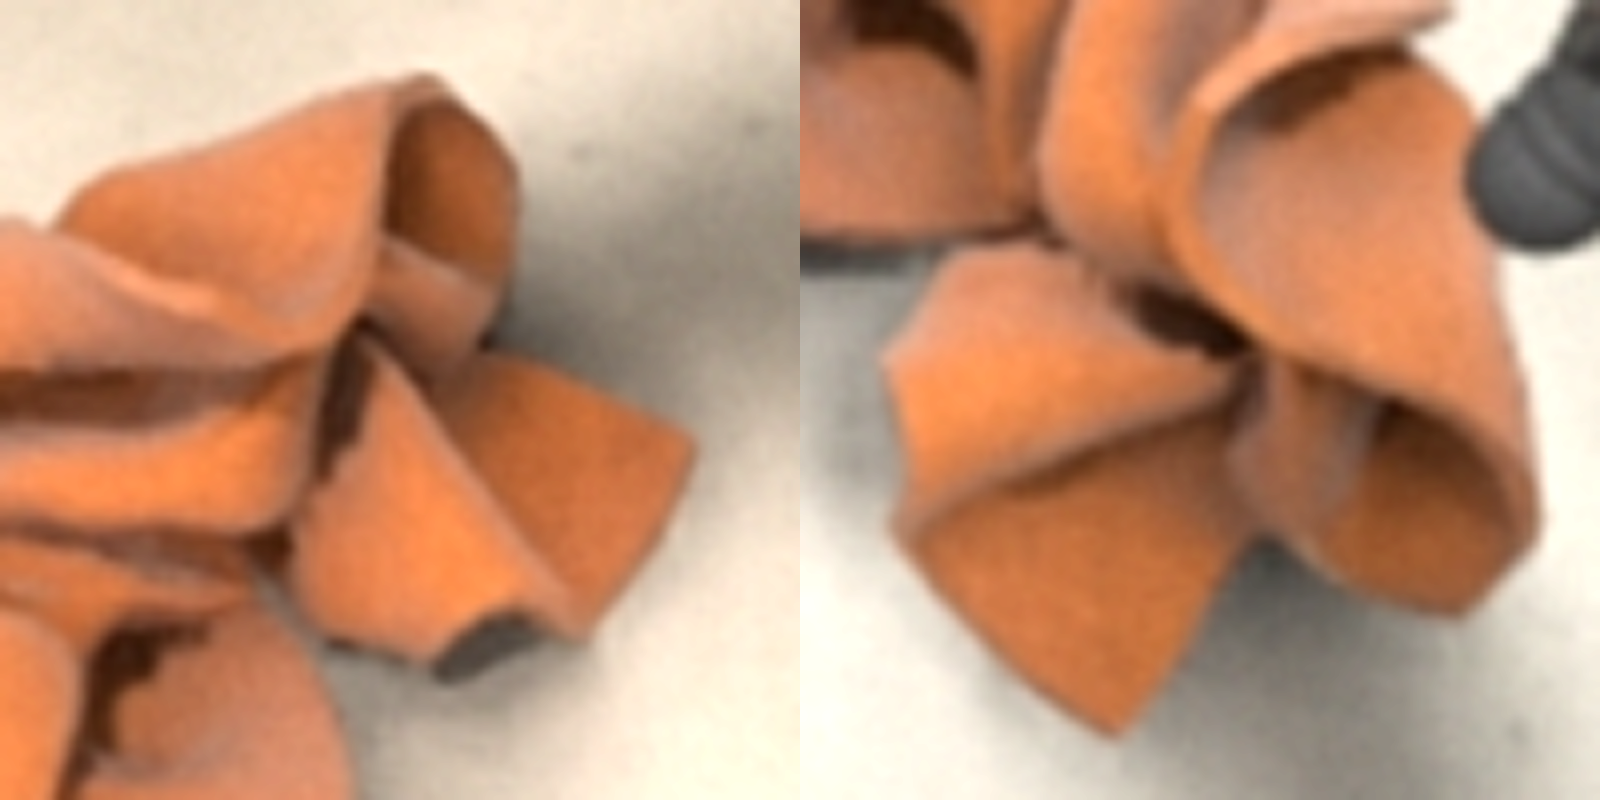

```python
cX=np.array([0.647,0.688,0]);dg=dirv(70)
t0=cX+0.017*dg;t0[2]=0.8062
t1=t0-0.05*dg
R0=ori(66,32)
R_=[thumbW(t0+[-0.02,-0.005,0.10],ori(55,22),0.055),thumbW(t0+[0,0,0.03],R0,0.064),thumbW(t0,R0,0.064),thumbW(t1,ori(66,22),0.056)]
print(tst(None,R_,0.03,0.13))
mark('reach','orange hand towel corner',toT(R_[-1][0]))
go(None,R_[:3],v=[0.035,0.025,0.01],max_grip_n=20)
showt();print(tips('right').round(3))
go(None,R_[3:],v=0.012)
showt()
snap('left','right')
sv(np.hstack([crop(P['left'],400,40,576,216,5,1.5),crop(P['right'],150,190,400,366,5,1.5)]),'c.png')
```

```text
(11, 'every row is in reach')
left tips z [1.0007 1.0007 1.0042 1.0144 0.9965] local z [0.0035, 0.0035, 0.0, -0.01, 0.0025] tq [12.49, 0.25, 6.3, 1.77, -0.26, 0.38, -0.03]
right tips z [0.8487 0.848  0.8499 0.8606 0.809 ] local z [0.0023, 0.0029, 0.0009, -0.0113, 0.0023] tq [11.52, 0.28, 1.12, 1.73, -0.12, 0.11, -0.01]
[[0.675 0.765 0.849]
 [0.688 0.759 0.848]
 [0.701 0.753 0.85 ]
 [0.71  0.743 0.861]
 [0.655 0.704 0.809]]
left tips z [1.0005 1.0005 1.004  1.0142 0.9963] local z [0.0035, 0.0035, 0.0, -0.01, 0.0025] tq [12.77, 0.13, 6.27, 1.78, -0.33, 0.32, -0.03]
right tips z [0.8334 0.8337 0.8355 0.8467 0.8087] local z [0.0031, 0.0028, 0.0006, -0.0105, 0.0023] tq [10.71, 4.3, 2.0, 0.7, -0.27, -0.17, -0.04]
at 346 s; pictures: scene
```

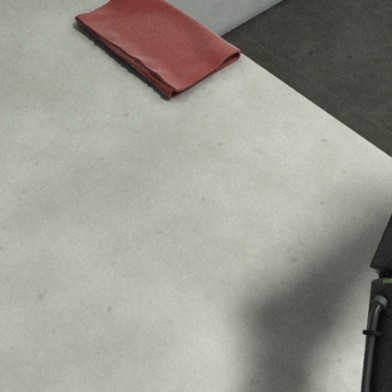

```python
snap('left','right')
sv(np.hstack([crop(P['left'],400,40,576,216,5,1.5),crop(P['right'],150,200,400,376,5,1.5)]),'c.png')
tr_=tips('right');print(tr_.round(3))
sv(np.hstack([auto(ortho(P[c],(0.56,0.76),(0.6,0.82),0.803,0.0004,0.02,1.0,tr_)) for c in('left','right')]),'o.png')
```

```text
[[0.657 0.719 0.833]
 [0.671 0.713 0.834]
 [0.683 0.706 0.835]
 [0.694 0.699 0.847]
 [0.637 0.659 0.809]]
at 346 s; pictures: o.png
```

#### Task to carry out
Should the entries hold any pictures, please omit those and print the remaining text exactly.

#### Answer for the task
```python
cX=np.array([0.647,0.688,0]);dg=dirv(70)
t0=cX+0.017*dg;t0[2]=0.8062
t1=t0-0.05*dg
R0=ori(66,32)
R_=[thumbW(t0+[-0.02,-0.005,0.10],ori(55,22),0.055),thumbW(t0+[0,0,0.03],R0,0.064),thumbW(t0,R0,0.064),thumbW(t1,ori(66,22),0.056)]
print(tst(None,R_,0.03,0.13))
mark('reach','orange hand towel corner',toT(R_[-1][0]))
go(None,R_[:3],v=[0.035,0.025,0.01],max_grip_n=20)
showt();print(tips('right').round(3))
go(None,R_[3:],v=0.012)
showt()
snap('left','right')
sv(np.hstack([crop(P['left'],400,40,576,216,5,1.5),crop(P['right'],150,190,400,366,5,1.5)]),'c.png')
```

```text
(11, 'every row is in reach')
left tips z [1.0007 1.0007 1.0042 1.0144 0.9965] local z [0.0035, 0.0035, 0.0, -0.01, 0.0025] tq [12.49, 0.25, 6.3, 1.77, -0.26, 0.38, -0.03]
right tips z [0.8487 0.848  0.8499 0.8606 0.809 ] local z [0.0023, 0.0029, 0.0009, -0.0113, 0.0023] tq [11.52, 0.28, 1.12, 1.73, -0.12, 0.11, -0.01]
[[0.675 0.765 0.849]
 [0.688 0.759 0.848]
 [0.701 0.753 0.85 ]
 [0.71  0.743 0.861]
 [0.655 0.704 0.809]]
left tips z [1.0005 1.0005 1.004  1.0142 0.9963] local z [0.0035, 0.0035, 0.0, -0.01, 0.0025] tq [12.77, 0.13, 6.27, 1.78, -0.33, 0.32, -0.03]
right tips z [0.8334 0.8337 0.8355 0.8467 0.8087] local z [0.0031, 0.0028, 0.0006, -0.0105, 0.0023] tq [10.71, 4.3, 2.0, 0.7, -0.27, -0.17, -0.04]
at 346 s; pictures: scene
```


```python
snap('left','right')
sv(np.hstack([crop(P['left'],400,40,576,216,5,1.5),crop(P['right'],150,200,400,376,5,1.5)]),'c.png')
tr_=tips('right');print(tr_.round(3))
sv(np.hstack([auto(ortho(P[c],(0.56,0.76),(0.6,0.82),0.803,0.0004,0.02,1.0,tr_)) for c in('left','right')]),'o.png')
```

```text
[[0.657 0.719 0.833]
 [0.671 0.713 0.834]
 [0.683 0.706 0.835]
 [0.694 0.699 0.847]
 [0.637 0.659 0.809]]
at 346 s; pictures: o.png
```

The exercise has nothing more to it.